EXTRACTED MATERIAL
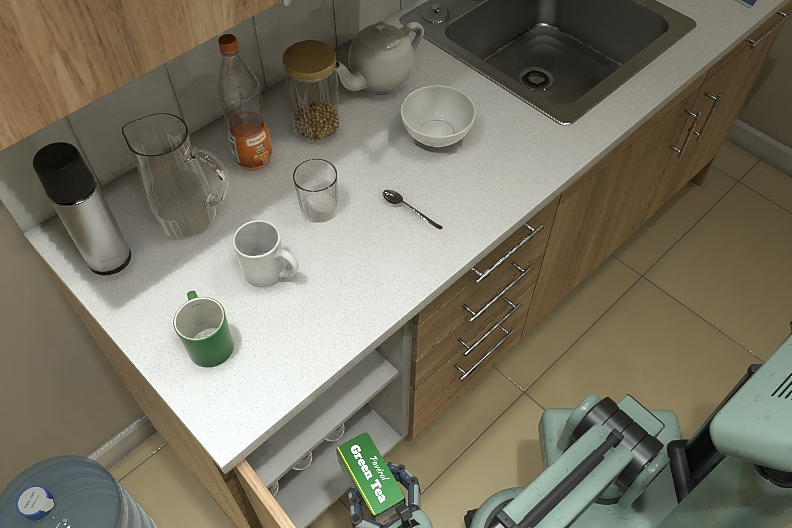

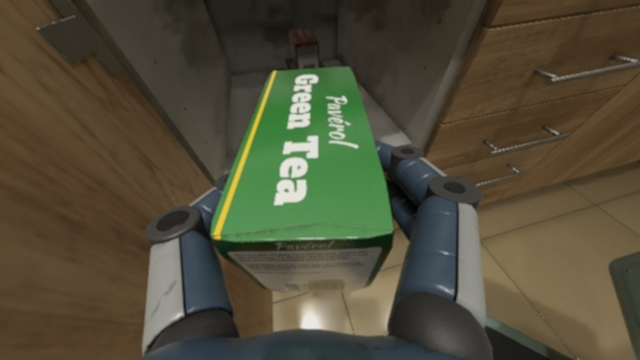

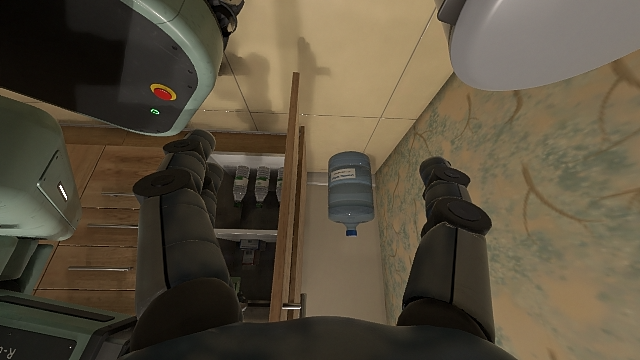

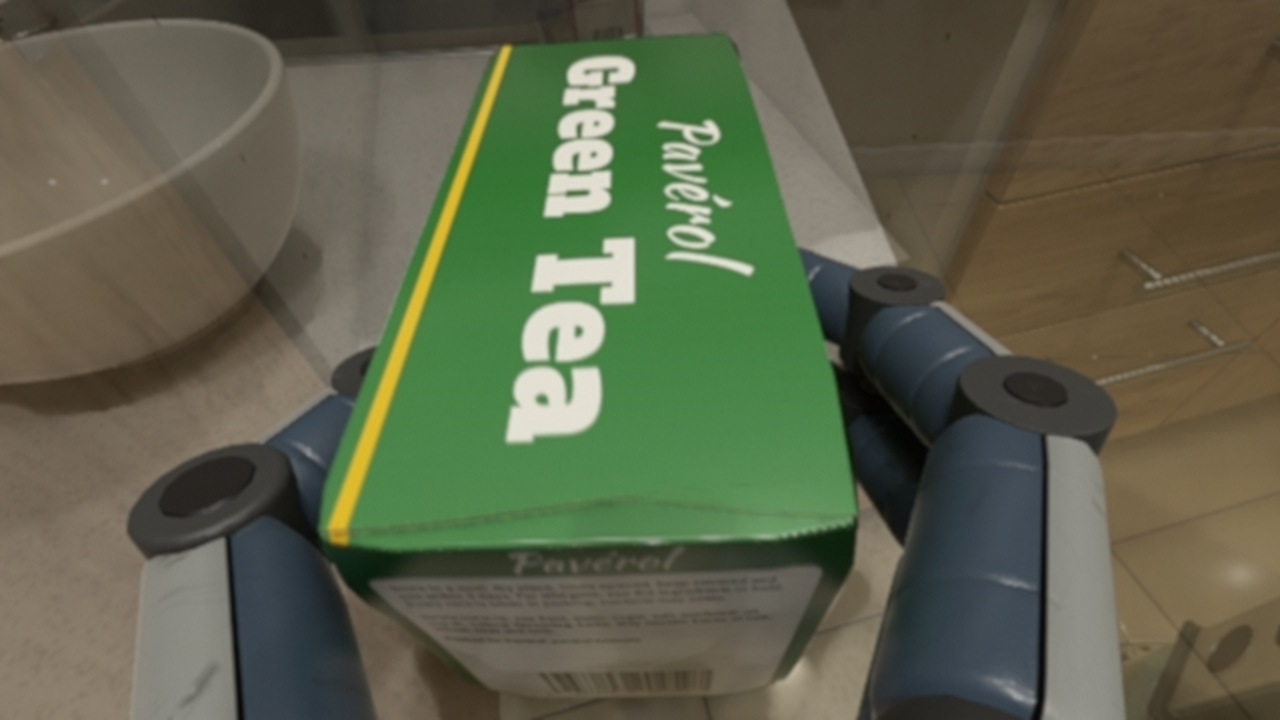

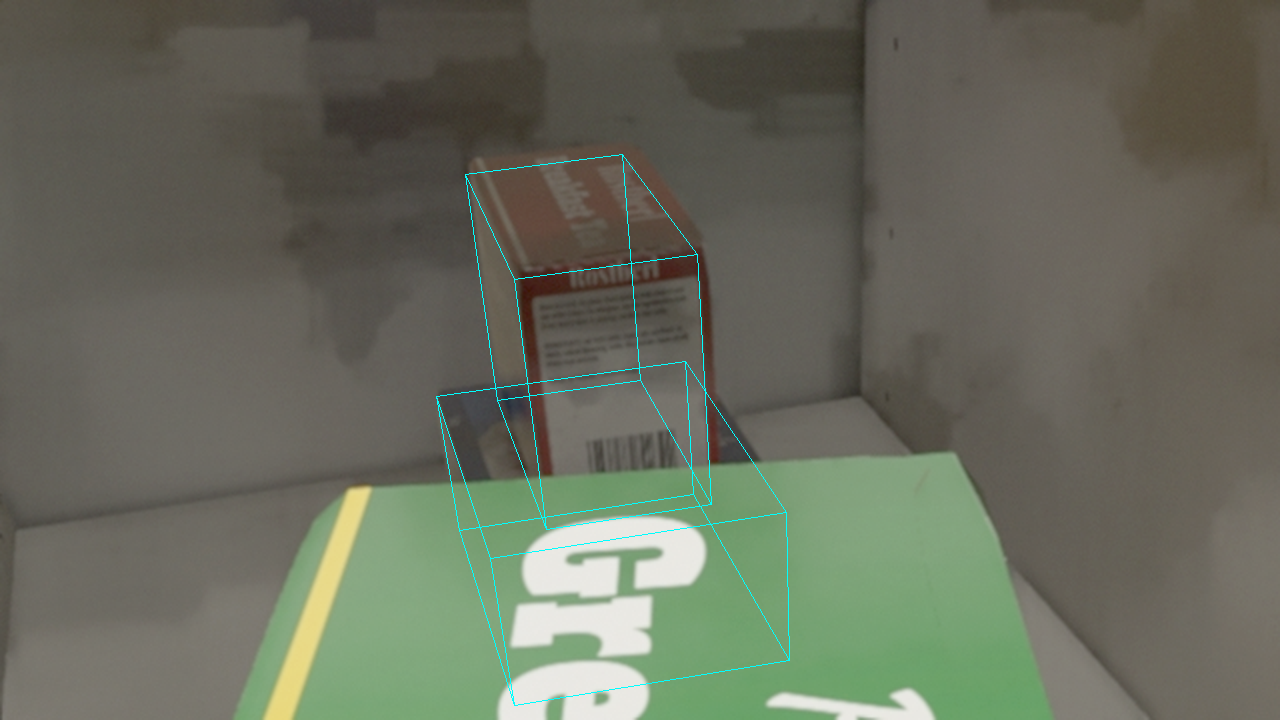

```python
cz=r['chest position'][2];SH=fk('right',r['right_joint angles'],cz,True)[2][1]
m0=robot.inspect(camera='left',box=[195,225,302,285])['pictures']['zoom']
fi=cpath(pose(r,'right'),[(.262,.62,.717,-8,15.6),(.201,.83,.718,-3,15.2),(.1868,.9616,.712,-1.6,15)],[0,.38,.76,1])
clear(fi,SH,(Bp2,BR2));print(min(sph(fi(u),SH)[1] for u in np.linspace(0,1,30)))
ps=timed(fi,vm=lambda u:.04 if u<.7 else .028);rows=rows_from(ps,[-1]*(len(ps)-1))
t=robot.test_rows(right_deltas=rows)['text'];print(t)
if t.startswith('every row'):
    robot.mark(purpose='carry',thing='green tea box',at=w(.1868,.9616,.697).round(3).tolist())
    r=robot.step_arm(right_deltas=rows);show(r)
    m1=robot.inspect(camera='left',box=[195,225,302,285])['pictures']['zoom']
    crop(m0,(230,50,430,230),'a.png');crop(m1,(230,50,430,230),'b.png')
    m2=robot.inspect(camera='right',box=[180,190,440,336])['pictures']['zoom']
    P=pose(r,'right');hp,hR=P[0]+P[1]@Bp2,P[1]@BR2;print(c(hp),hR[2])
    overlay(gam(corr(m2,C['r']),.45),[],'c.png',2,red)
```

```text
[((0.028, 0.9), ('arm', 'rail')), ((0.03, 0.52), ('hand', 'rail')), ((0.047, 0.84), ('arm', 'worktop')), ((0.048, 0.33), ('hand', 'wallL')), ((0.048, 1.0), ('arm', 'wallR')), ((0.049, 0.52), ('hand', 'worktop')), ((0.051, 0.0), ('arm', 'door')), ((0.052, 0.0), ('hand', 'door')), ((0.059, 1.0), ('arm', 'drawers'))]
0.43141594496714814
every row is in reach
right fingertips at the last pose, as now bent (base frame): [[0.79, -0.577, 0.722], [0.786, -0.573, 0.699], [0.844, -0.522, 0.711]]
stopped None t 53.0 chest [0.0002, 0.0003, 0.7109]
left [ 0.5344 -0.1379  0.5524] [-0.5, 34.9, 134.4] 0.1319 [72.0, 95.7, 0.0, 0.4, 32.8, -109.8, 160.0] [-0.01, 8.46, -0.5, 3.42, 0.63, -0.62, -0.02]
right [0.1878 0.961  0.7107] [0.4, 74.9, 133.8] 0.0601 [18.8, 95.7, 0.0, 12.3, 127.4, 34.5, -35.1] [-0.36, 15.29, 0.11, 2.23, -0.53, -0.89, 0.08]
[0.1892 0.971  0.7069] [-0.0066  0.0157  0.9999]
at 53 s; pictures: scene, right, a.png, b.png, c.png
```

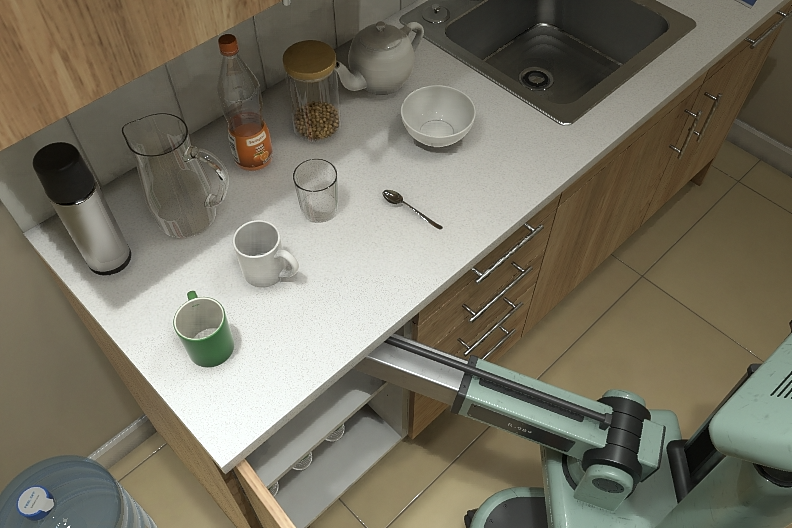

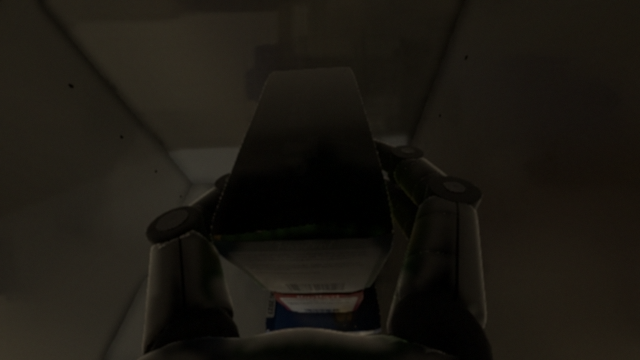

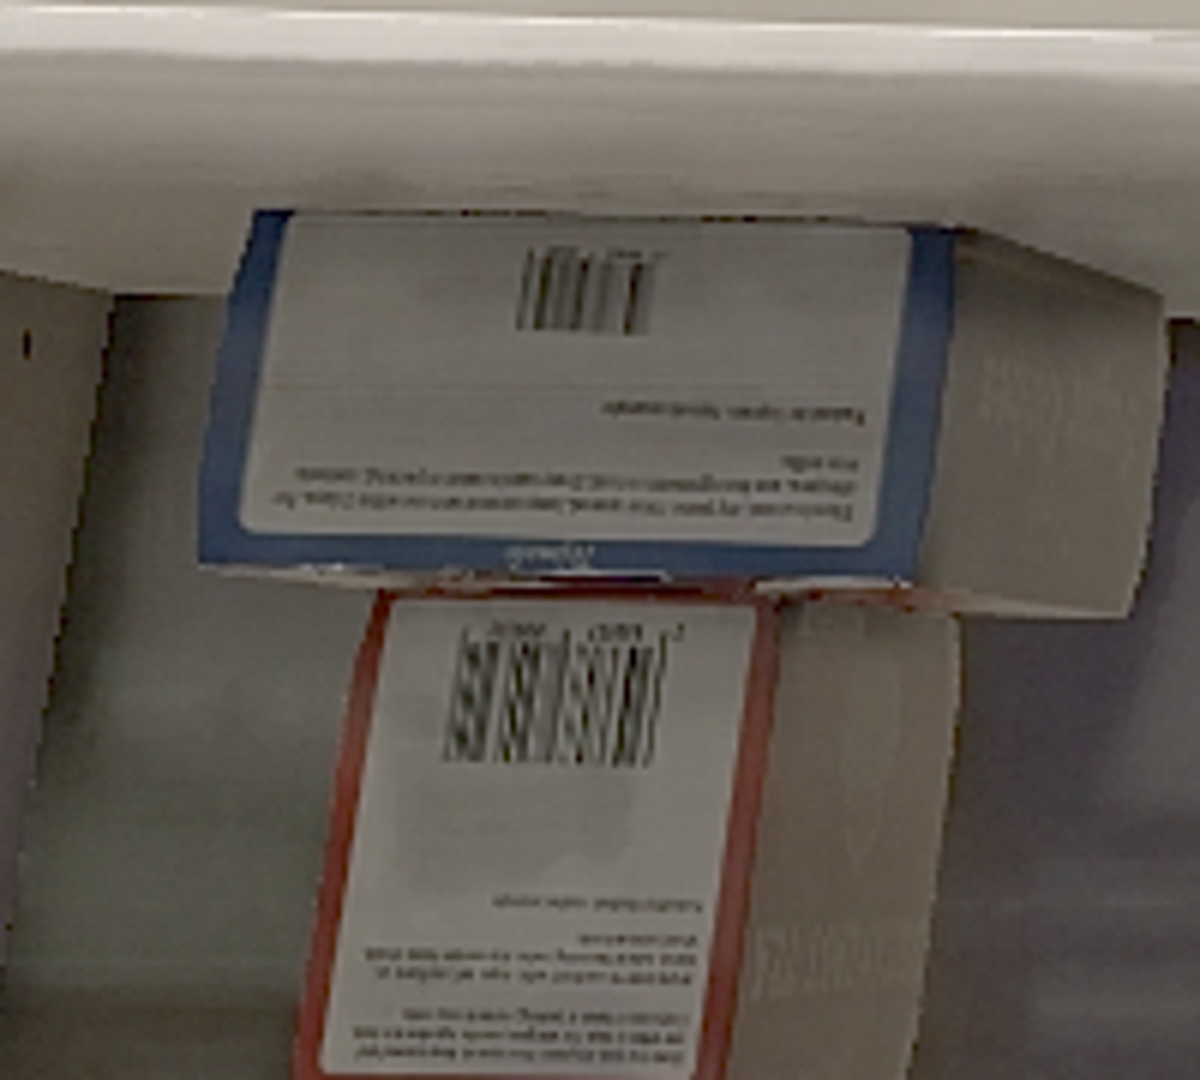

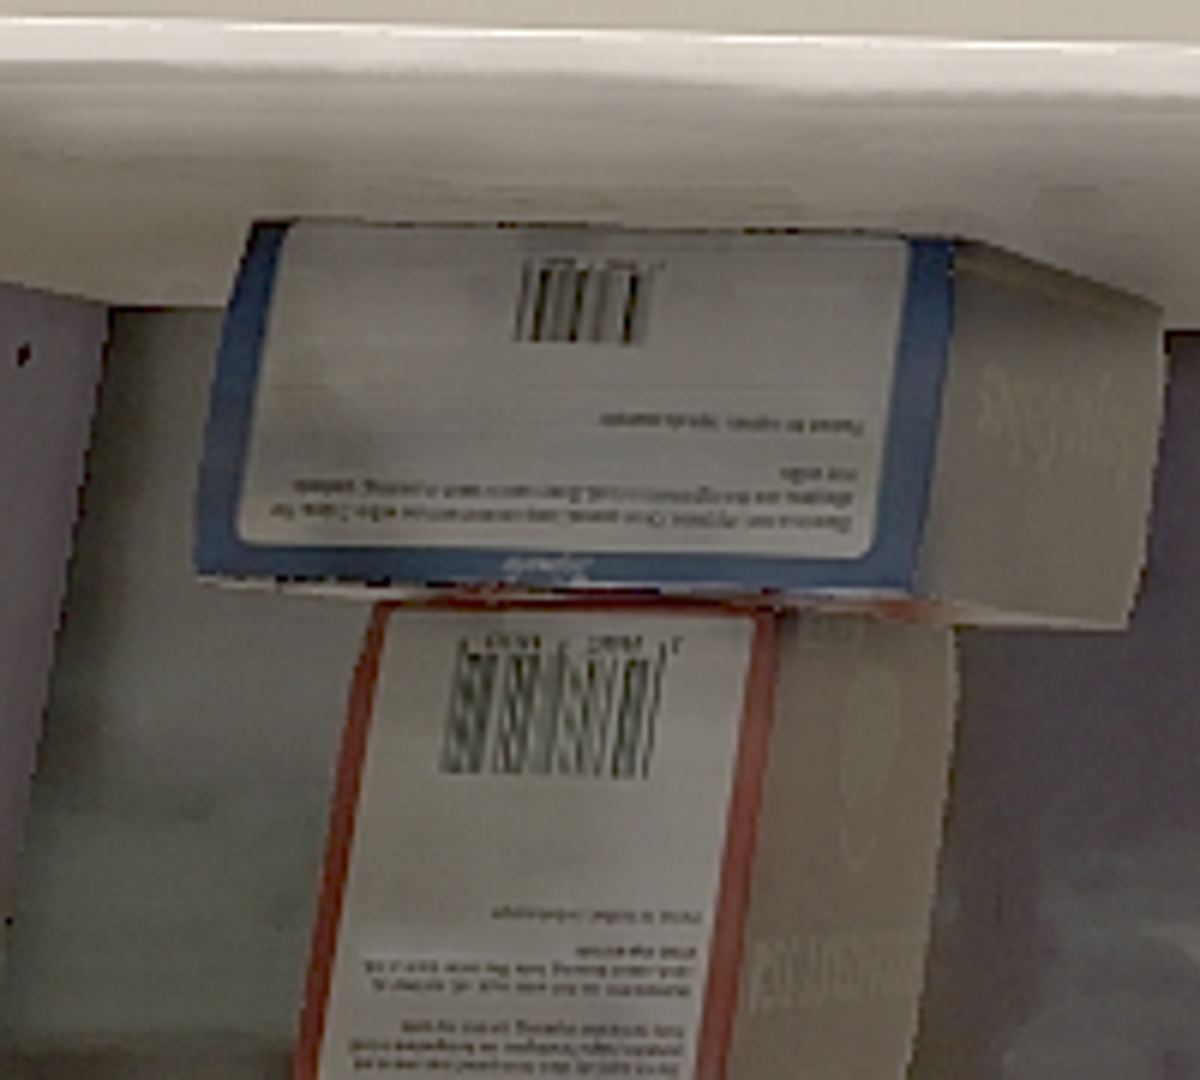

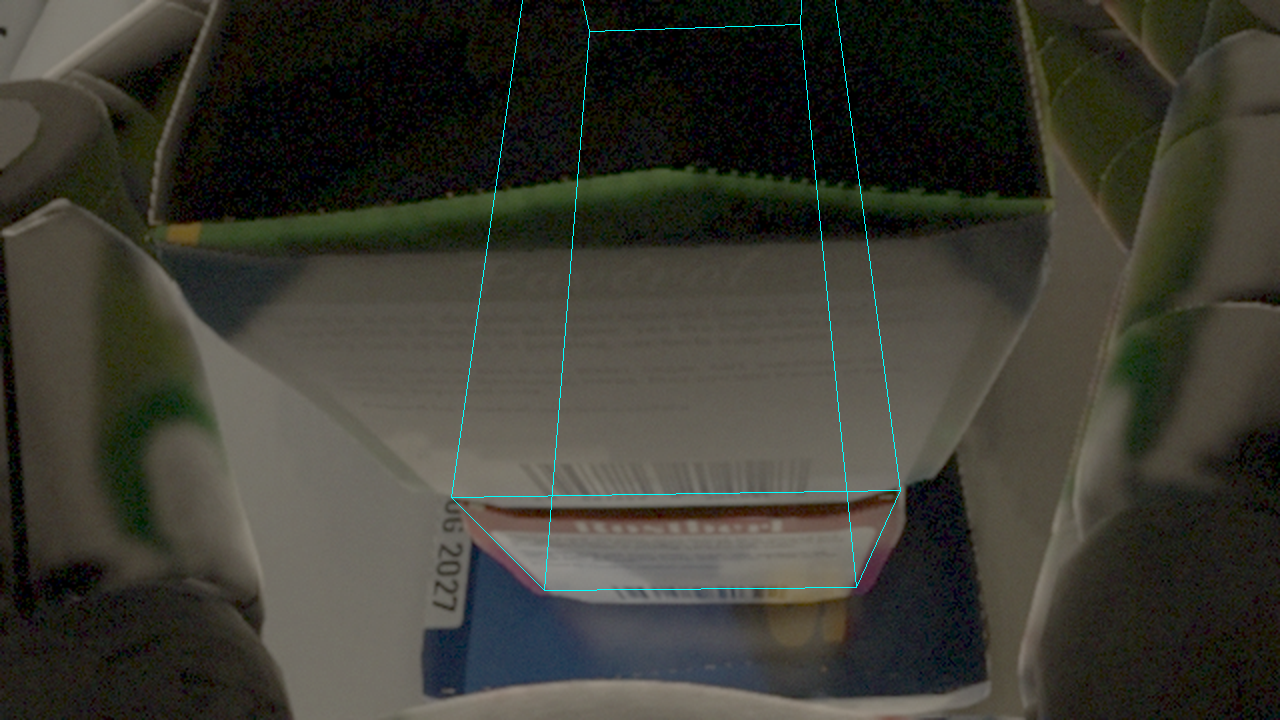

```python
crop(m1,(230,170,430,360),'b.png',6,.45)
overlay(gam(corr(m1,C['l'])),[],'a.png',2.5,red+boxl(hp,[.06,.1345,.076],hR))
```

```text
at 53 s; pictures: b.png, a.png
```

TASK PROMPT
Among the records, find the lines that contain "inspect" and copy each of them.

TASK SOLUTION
m0=robot.inspect(camera='left',box=[195,225,302,285])['pictures']['zoom']
    m1=robot.inspect(camera='left',box=[195,225,302,285])['pictures']['zoom']
    m2=robot.inspect(camera='right',box=[180,190,440,336])['pictures']['zoom']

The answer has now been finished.